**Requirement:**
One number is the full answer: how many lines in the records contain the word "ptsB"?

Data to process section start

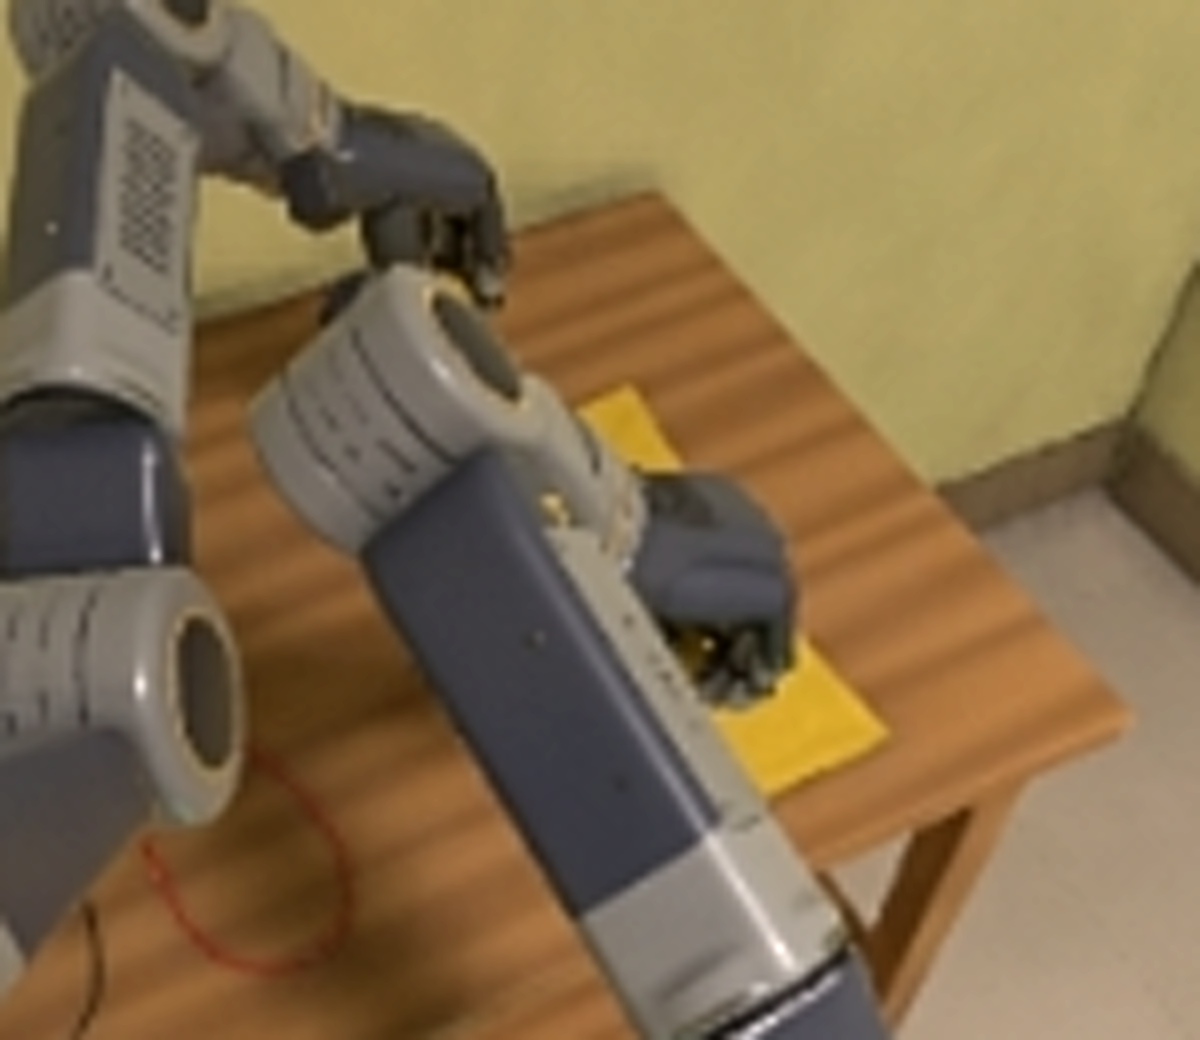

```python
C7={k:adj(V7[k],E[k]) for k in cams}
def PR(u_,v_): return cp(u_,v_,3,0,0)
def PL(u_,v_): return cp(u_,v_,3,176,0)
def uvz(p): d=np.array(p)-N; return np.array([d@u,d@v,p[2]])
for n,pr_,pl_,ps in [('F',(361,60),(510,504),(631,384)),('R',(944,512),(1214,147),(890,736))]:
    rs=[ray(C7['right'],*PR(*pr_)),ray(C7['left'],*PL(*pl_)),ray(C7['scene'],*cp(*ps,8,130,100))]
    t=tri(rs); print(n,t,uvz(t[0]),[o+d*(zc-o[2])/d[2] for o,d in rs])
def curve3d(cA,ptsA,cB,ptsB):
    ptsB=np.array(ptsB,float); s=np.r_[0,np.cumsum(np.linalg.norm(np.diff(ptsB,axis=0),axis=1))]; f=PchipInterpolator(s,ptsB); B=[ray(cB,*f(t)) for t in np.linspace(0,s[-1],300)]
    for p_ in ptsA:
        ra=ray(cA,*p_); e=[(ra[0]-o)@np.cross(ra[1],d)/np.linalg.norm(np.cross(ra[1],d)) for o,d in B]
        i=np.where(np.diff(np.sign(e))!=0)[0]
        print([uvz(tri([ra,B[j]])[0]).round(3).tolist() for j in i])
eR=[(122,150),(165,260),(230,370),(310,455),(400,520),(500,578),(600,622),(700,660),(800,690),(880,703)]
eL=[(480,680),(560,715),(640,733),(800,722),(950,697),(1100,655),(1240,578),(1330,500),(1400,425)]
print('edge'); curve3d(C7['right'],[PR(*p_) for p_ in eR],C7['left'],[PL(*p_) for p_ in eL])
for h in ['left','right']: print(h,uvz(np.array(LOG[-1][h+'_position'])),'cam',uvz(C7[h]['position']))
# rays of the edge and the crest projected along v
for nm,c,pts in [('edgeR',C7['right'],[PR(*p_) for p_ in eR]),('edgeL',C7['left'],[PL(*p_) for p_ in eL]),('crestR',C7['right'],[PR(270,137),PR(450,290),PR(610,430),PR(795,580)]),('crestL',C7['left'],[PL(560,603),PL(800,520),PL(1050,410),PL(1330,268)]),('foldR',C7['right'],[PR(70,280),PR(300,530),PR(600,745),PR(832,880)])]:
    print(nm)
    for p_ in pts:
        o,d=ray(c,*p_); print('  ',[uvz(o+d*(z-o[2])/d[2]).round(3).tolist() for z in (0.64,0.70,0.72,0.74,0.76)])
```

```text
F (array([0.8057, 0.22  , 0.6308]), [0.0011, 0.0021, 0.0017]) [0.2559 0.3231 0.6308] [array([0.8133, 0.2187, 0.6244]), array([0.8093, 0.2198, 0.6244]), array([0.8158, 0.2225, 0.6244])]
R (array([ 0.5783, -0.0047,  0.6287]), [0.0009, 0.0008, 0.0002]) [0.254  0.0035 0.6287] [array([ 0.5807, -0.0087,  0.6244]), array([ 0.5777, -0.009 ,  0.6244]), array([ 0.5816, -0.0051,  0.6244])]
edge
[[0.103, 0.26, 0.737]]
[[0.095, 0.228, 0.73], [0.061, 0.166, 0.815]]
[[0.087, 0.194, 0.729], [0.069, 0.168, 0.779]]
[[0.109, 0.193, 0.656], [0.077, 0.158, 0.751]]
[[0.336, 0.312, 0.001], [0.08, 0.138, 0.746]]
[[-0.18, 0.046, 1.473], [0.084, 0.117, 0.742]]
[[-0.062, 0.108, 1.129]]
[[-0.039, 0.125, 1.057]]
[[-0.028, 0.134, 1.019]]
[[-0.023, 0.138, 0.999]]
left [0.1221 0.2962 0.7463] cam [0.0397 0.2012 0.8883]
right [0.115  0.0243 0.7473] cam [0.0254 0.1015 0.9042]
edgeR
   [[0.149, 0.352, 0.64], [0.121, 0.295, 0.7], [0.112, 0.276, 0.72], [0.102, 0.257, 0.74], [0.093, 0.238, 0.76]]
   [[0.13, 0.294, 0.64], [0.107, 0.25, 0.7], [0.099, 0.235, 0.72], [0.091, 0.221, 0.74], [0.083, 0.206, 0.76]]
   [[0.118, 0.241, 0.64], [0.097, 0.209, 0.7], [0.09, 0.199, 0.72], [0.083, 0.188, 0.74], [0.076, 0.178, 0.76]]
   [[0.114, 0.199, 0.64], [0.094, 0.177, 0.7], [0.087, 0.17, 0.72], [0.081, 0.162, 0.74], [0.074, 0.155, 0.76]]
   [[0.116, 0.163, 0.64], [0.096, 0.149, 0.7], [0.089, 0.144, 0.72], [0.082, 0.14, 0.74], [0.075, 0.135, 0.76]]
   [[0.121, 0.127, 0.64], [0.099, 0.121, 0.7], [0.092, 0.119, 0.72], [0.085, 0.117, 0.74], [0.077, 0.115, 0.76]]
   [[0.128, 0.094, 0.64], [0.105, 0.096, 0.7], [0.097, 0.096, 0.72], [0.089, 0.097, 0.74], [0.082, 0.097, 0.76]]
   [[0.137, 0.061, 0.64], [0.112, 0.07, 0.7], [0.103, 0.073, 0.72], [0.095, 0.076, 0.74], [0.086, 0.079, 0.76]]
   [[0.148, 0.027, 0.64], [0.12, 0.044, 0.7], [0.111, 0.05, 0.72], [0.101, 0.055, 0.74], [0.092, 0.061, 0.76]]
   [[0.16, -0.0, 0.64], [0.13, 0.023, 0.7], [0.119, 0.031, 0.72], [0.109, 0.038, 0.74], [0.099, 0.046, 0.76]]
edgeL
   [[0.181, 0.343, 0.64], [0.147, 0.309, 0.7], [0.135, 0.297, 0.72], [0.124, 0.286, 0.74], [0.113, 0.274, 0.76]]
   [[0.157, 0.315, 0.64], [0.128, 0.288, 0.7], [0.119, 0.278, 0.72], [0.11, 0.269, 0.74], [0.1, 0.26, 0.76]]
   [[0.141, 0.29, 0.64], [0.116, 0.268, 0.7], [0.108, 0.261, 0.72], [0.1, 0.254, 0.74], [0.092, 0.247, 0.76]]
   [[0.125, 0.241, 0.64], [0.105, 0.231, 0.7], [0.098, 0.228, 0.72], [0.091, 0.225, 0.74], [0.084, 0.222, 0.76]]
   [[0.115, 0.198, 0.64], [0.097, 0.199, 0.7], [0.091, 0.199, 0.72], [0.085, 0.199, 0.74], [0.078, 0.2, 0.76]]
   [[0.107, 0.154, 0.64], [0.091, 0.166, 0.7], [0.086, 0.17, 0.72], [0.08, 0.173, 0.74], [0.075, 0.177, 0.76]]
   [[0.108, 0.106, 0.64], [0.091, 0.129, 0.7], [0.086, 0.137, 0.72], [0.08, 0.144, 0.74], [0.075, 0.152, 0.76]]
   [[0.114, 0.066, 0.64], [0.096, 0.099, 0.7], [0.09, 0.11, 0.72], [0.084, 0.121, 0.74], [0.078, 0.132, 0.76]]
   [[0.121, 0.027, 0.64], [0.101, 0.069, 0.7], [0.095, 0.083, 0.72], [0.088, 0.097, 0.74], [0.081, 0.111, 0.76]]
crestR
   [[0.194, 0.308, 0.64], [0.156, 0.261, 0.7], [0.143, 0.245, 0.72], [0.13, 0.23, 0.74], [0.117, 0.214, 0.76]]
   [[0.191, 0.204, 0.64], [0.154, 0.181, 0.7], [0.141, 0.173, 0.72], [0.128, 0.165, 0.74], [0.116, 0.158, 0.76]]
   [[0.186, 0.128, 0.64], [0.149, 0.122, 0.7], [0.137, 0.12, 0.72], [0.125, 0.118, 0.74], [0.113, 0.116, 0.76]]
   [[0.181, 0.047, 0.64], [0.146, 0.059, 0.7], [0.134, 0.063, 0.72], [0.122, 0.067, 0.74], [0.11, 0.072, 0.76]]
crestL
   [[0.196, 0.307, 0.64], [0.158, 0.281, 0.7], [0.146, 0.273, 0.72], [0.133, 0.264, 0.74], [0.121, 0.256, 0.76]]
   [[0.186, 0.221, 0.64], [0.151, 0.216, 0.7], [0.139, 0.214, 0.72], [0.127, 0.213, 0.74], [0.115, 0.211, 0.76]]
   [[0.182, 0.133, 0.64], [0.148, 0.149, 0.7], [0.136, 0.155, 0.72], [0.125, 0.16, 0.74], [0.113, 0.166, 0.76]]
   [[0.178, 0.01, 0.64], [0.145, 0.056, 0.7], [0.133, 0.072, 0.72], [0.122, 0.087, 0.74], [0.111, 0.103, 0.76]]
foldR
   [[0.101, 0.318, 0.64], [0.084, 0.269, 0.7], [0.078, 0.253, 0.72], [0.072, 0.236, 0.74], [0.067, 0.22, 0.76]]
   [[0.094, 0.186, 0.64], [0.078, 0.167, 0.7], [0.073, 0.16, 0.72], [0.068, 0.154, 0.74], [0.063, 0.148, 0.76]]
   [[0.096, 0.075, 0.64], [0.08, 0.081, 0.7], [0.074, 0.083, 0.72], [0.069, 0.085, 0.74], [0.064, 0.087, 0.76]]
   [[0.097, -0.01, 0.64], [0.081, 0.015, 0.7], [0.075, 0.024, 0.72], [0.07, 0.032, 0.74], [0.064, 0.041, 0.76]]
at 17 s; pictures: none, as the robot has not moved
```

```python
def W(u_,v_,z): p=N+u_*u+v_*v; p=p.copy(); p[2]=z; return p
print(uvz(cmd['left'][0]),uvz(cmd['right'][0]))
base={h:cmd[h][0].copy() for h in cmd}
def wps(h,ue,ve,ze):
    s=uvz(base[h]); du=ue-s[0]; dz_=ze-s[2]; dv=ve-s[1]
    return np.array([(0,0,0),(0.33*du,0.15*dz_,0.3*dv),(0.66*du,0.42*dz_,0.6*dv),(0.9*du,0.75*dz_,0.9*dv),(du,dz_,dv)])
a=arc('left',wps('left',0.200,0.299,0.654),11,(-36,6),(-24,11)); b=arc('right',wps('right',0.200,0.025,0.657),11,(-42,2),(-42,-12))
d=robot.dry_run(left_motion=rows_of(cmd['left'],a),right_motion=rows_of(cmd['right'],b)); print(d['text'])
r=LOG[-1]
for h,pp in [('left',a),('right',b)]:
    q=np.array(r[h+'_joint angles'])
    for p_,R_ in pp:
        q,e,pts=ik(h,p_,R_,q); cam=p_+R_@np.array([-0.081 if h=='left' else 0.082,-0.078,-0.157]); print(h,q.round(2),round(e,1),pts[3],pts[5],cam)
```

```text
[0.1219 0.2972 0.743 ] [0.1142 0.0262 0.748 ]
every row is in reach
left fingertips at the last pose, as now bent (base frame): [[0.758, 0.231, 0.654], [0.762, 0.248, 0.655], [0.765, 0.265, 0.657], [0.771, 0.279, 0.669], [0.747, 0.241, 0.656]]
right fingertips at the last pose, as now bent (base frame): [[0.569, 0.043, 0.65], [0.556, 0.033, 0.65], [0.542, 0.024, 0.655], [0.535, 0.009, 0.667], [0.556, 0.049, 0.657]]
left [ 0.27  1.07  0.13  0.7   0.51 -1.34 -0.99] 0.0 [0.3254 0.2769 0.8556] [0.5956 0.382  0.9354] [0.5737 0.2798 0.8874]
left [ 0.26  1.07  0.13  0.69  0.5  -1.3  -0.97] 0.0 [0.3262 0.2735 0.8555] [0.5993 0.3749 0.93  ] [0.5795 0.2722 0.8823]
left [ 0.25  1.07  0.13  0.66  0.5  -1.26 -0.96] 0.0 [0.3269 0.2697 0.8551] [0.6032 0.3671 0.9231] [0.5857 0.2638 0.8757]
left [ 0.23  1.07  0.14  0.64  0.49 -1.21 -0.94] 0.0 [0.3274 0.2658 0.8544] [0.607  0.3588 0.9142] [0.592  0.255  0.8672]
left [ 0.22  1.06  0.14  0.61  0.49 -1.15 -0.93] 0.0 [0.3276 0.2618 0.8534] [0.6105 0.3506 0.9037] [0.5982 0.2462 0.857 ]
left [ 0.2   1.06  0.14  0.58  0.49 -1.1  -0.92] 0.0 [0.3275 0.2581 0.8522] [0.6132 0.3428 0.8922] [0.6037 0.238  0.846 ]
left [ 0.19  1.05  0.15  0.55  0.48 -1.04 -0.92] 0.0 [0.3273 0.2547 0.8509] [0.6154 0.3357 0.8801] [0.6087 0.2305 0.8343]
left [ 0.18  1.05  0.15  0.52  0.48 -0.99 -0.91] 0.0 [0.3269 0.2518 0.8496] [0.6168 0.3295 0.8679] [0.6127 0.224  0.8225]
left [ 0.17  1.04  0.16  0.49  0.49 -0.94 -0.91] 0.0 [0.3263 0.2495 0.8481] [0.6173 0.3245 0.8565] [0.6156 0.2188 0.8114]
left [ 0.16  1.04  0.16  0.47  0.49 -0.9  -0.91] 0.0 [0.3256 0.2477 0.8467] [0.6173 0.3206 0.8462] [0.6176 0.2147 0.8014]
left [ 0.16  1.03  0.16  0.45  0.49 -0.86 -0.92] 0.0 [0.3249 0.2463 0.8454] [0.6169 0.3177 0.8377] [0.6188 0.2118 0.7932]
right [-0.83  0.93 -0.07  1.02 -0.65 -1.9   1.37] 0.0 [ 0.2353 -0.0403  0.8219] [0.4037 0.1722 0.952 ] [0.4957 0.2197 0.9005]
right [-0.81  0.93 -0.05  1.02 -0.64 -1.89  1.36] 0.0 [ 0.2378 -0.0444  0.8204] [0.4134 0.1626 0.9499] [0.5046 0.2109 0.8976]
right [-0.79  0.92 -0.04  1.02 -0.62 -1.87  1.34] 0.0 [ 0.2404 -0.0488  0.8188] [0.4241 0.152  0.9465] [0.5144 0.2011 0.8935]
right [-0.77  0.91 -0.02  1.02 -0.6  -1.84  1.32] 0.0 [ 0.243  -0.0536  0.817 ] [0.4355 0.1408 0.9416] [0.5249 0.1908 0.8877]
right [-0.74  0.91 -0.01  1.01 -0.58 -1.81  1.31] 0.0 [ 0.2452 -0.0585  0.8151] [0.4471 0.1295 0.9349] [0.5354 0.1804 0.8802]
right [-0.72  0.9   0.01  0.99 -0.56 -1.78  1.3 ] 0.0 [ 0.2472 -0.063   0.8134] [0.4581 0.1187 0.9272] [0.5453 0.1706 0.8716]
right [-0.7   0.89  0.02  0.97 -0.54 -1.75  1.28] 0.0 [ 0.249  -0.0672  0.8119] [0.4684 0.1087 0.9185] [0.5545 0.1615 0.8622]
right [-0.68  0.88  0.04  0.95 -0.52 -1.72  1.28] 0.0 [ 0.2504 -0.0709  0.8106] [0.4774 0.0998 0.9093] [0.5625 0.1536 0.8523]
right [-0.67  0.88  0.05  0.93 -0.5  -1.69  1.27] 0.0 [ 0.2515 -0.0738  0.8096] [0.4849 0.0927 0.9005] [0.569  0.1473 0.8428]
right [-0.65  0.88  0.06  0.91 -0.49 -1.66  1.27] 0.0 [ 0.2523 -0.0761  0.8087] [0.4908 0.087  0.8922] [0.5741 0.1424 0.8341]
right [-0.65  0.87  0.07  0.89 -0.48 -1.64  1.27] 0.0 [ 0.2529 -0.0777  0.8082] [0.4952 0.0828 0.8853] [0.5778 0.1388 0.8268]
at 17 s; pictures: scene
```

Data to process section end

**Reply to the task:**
2